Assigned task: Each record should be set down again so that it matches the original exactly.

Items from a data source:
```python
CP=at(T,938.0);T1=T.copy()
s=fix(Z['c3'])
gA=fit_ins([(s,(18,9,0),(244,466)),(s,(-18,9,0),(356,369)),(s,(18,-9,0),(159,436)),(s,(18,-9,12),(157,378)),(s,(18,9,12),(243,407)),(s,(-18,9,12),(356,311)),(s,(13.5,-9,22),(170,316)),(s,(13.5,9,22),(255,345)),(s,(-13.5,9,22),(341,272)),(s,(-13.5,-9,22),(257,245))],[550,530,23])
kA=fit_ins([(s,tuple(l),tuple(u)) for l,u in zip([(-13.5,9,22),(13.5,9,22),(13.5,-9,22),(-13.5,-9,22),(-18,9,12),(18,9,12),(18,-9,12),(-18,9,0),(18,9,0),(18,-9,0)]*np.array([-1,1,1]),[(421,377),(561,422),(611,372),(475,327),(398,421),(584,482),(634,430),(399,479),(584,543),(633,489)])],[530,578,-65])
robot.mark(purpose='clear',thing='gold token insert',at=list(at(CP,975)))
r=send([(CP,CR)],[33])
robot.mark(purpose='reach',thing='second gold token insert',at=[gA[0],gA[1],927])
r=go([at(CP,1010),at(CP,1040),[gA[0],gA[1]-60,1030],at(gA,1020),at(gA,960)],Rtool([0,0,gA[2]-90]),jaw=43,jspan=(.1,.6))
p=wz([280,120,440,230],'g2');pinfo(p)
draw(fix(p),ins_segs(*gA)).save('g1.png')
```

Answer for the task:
```python
CP=at(T,938.0);T1=T.copy()
s=fix(Z['c3'])
gA=fit_ins([(s,(18,9,0),(244,466)),(s,(-18,9,0),(356,369)),(s,(18,-9,0),(159,436)),(s,(18,-9,12),(157,378)),(s,(18,9,12),(243,407)),(s,(-18,9,12),(356,311)),(s,(13.5,-9,22),(170,316)),(s,(13.5,9,22),(255,345)),(s,(-13.5,9,22),(341,272)),(s,(-13.5,-9,22),(257,245))],[550,530,23])
kA=fit_ins([(s,tuple(l),tuple(u)) for l,u in zip([(-13.5,9,22),(13.5,9,22),(13.5,-9,22),(-13.5,-9,22),(-18,9,12),(18,9,12),(18,-9,12),(-18,9,0),(18,9,0),(18,-9,0)]*np.array([-1,1,1]),[(421,377),(561,422),(611,372),(475,327),(398,421),(584,482),(634,430),(399,479),(584,543),(633,489)])],[530,578,-65])
robot.mark(purpose='clear',thing='gold token insert',at=list(at(CP,975)))
r=send([(CP,CR)],[33])
robot.mark(purpose='reach',thing='second gold token insert',at=[gA[0],gA[1],927])
r=go([at(CP,1010),at(CP,1040),[gA[0],gA[1]-60,1030],at(gA,1020),at(gA,960)],Rtool([0,0,gA[2]-90]),jaw=43,jspan=(.1,.6))
p=wz([280,120,440,230],'g2');pinfo(p)
draw(fix(p),ins_segs(*gA)).save('g1.png')
```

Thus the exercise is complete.